Я быстро обернулся. За мной стоял настоящий человек-глыба. Он заслонял собой все небо, хотя его фигуру нельзя было назвать статной. Квадратное тело было облачено в спортивный костюм с накидкой, короткие шорты едва налезали на массивные дубы-ноги, а обут он был в банальные шлепанцы. Круглое лицо его напоминало огромный медный шар – так гладко была выбрита его голова. Глаза под белобрысым ежиком скрывали черные очки. Несмотря на нескладный вид, от него исходила сильная энергетика. Мне подумалось, что он управляющий в какой-то крупной фирме.
– Так да или нет? Че молчишь-то? – повторил он.
– На экскурсию, – кивнул я.
Его ладони обращали на себя внимание. А точнее, ладонь правой руки. Большой палец на ней отсутствовал, а обрубок был плотно замотан бинтами. Те были хорошенько пропитаны кровью и, казалось, вот-вот отойдут.
– Как это вас так угораздило? – спросил я, глядя на бинты.
– Как-как, да на стройке, – огрызнулся он, – Болгаркой отхреначило.
Будто с досады от своей увечности – либо что я обратил на это внимание – он запустил руки в карманы и стал вальяжно, расставляя огромные ноги, расхаживать взад-вперед по тротуару.

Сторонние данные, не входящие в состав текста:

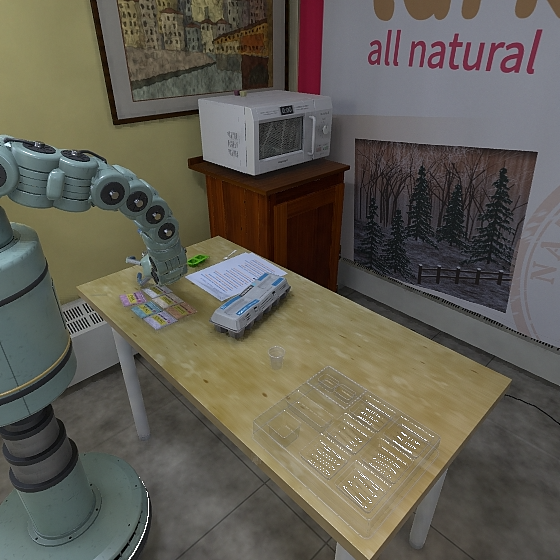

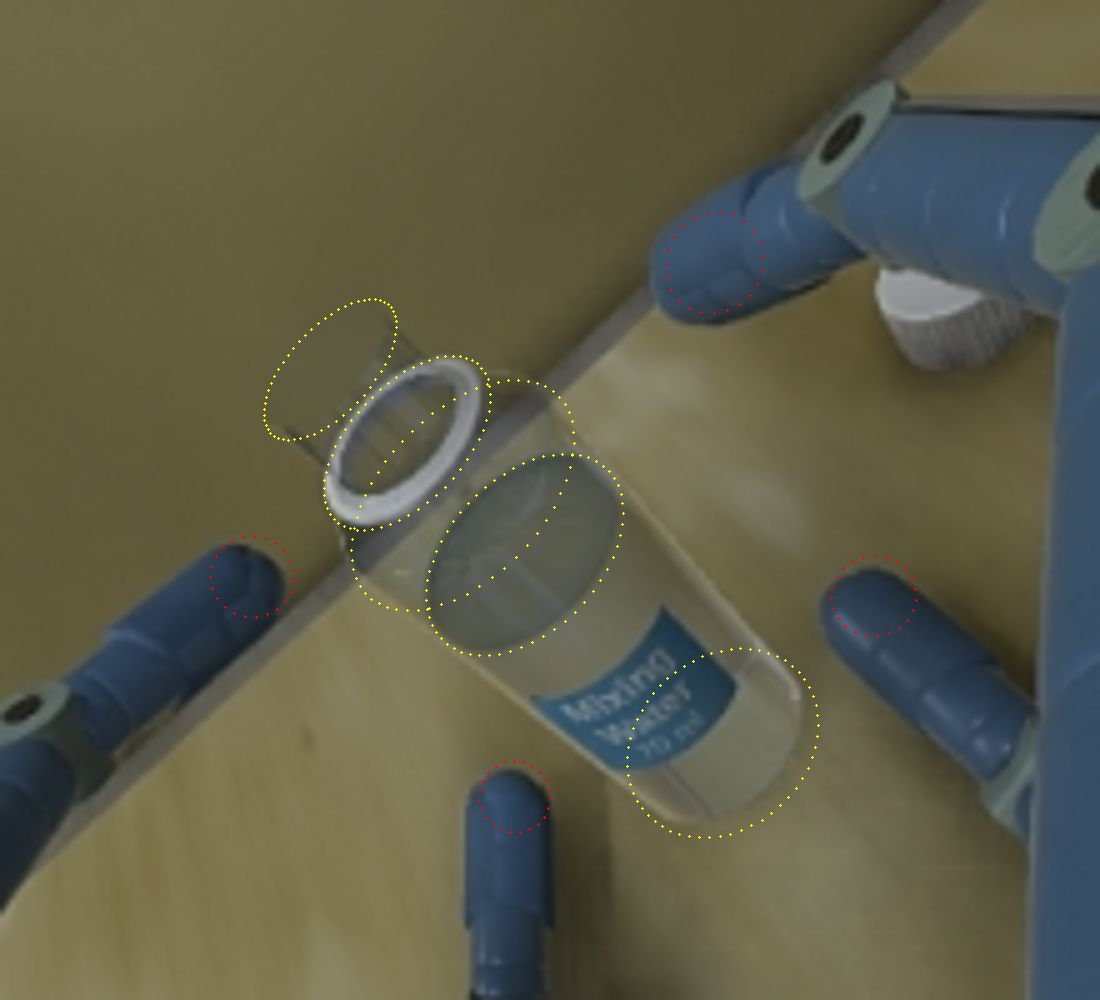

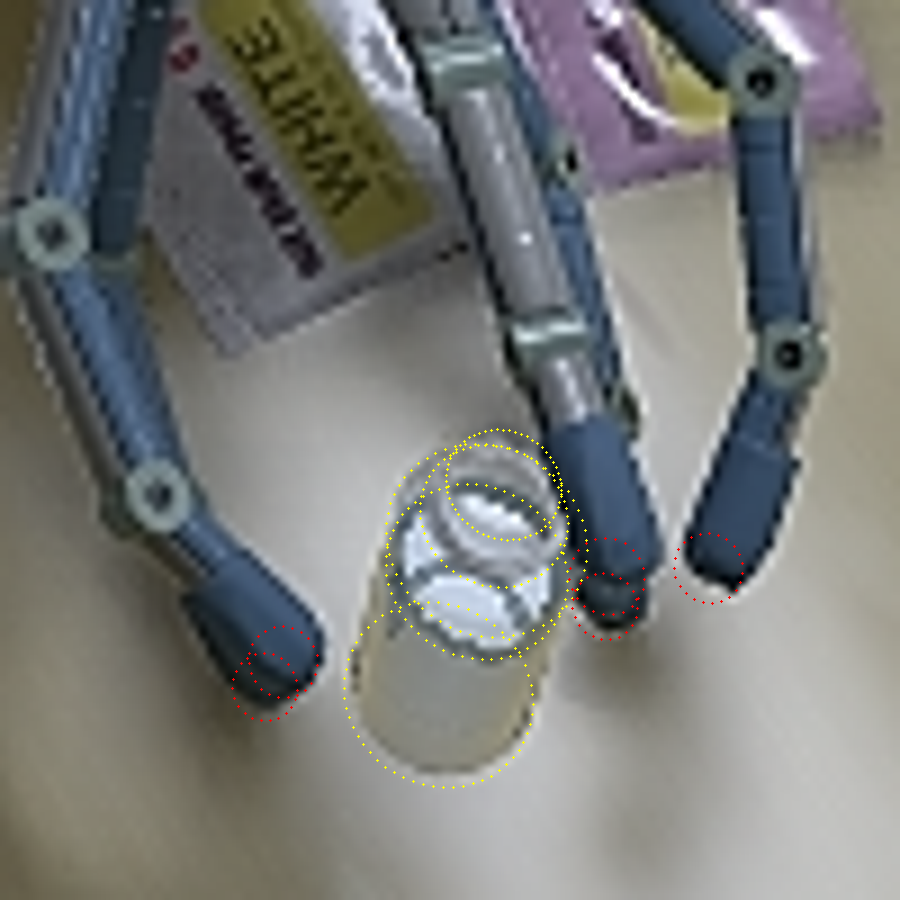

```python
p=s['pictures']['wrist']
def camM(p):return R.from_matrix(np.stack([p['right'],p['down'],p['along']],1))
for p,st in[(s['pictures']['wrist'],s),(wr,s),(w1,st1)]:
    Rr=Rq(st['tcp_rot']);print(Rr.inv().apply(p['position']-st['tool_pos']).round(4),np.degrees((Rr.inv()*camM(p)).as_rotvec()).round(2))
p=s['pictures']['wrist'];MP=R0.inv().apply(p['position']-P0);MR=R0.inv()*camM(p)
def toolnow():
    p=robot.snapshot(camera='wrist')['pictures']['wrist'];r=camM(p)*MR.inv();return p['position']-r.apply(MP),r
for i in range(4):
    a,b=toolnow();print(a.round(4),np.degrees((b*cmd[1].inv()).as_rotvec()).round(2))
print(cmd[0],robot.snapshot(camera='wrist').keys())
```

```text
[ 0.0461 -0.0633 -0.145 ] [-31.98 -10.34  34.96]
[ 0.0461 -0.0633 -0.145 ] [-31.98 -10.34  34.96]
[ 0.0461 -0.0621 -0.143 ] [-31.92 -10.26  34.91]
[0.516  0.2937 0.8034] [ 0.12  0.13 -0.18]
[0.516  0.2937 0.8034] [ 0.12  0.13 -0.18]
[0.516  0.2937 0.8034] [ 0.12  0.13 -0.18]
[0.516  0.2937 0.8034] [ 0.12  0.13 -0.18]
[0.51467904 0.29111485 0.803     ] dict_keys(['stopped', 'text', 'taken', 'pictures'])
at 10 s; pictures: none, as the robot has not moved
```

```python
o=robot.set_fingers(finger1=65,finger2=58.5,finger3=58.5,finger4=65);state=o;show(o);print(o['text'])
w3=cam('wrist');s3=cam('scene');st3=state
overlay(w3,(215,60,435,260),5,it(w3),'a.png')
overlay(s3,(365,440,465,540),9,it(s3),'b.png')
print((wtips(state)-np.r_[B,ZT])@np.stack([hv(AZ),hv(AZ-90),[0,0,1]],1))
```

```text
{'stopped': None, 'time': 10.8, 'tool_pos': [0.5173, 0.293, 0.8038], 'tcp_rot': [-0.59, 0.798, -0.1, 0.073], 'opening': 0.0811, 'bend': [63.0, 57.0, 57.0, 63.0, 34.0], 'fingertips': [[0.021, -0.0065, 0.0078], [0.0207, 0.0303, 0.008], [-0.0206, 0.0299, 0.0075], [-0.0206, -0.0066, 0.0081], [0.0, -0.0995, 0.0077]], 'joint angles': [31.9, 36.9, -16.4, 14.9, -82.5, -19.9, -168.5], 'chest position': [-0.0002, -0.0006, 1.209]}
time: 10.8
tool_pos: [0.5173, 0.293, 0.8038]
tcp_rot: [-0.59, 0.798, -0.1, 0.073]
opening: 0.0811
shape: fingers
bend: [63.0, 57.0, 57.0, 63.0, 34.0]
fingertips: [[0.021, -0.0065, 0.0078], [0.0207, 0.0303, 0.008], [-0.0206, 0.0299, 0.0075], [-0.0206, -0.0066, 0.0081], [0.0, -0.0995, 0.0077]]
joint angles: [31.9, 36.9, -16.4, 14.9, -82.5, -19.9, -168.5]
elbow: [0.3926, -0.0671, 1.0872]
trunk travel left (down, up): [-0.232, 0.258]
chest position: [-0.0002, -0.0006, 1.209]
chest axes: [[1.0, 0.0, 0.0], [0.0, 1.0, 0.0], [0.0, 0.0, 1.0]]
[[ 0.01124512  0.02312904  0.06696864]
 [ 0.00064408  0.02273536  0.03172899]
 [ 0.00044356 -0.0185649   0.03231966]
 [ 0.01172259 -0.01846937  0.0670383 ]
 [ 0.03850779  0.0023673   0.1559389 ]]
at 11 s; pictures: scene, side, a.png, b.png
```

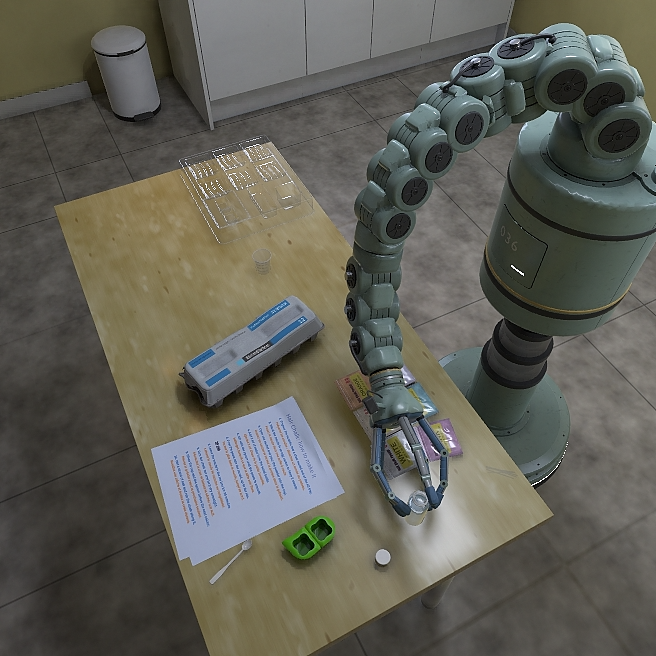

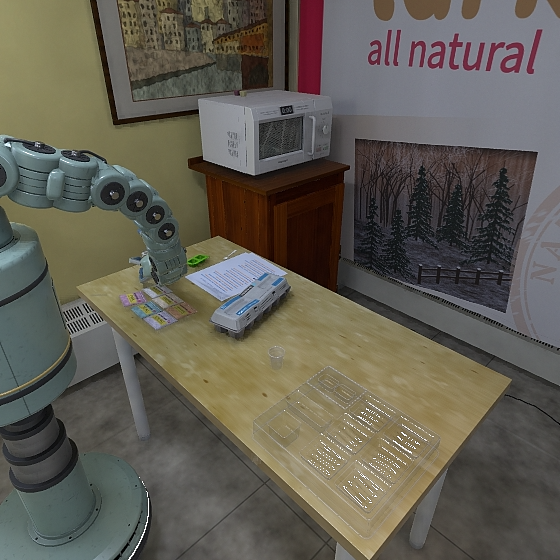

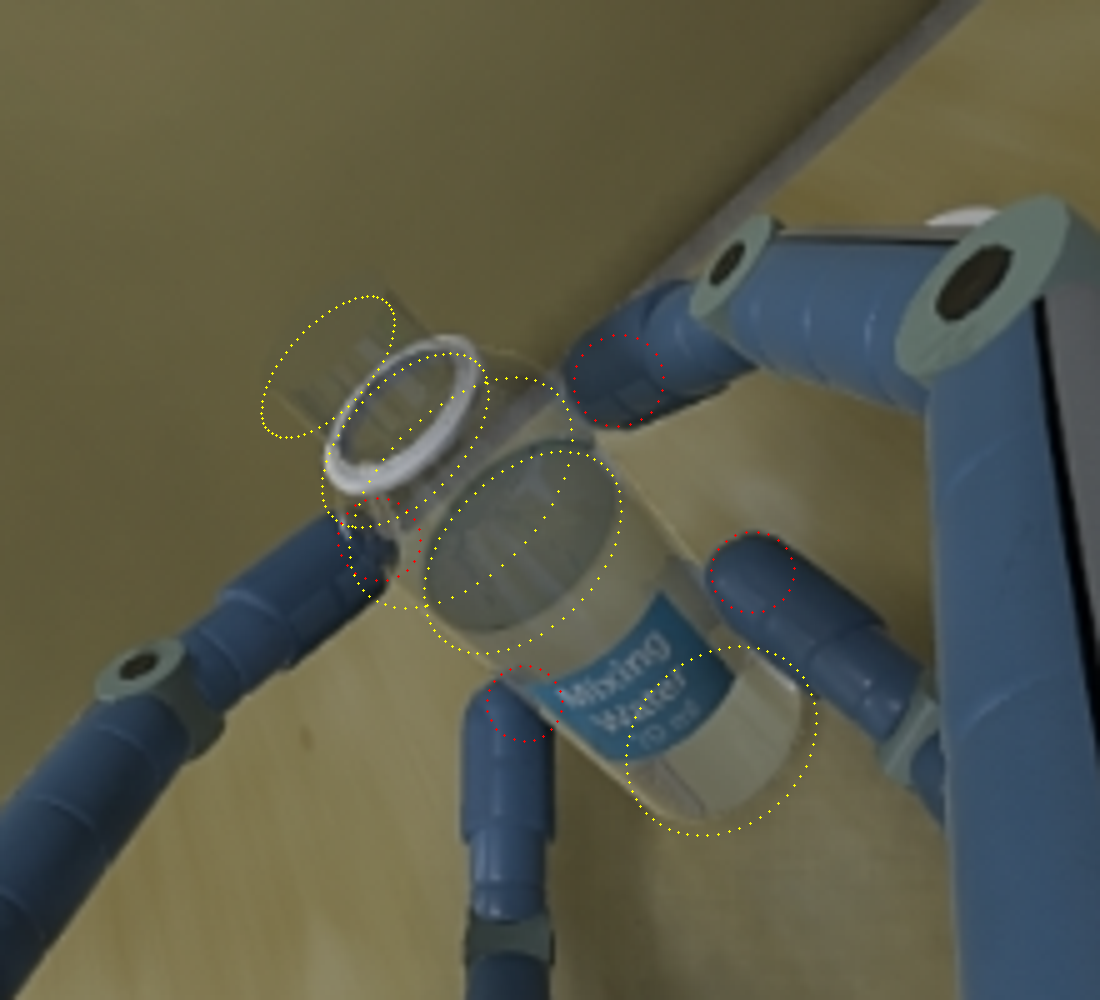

Мимо шли люди, но он их словно не замечал, иногда шел прямо на них. До чего же странный был персонаж! Впрочем, это было только начало того поистине безумного дня.
Вскоре подошла группа экскурсантов вместе с Сусловым. Это был высокий худой человек в клетчатой рубашке и парусиновых брюках. Половину лица его скрывали массивные усы.
– Иван, здравствуйте! Спасибо, что подошли! – воскликнул он, тряся меня за руку. Затем шепотом: – А это кто?
Очевидно, он говорил про здоровяка с оттяпанным пальцем. Но я понятия не имел, кто он, и так и сказал Суслову. Впрочем, тот решил представиться сам.
– Серега меня зовут! – взревел он, – Че вы там про меня шепчетесь?! Спросить нельзя, чтоль?
И далее, уже совсем нетерпеливо:
– Ну, када там уже ваша экскурсия?
– Позвольте, – побелел Суслов, – Вас не было в списках…
– Да мне по хрену! – здоровяк практически выходил из себя.
Он подошел к Суслову и сорвал с носа очки, обнажив свирепый взгляд покрасневших глаз. Суслов потянулся к рюкзаку, достал оттуда бутылочку с водой и сделал основательный глоток.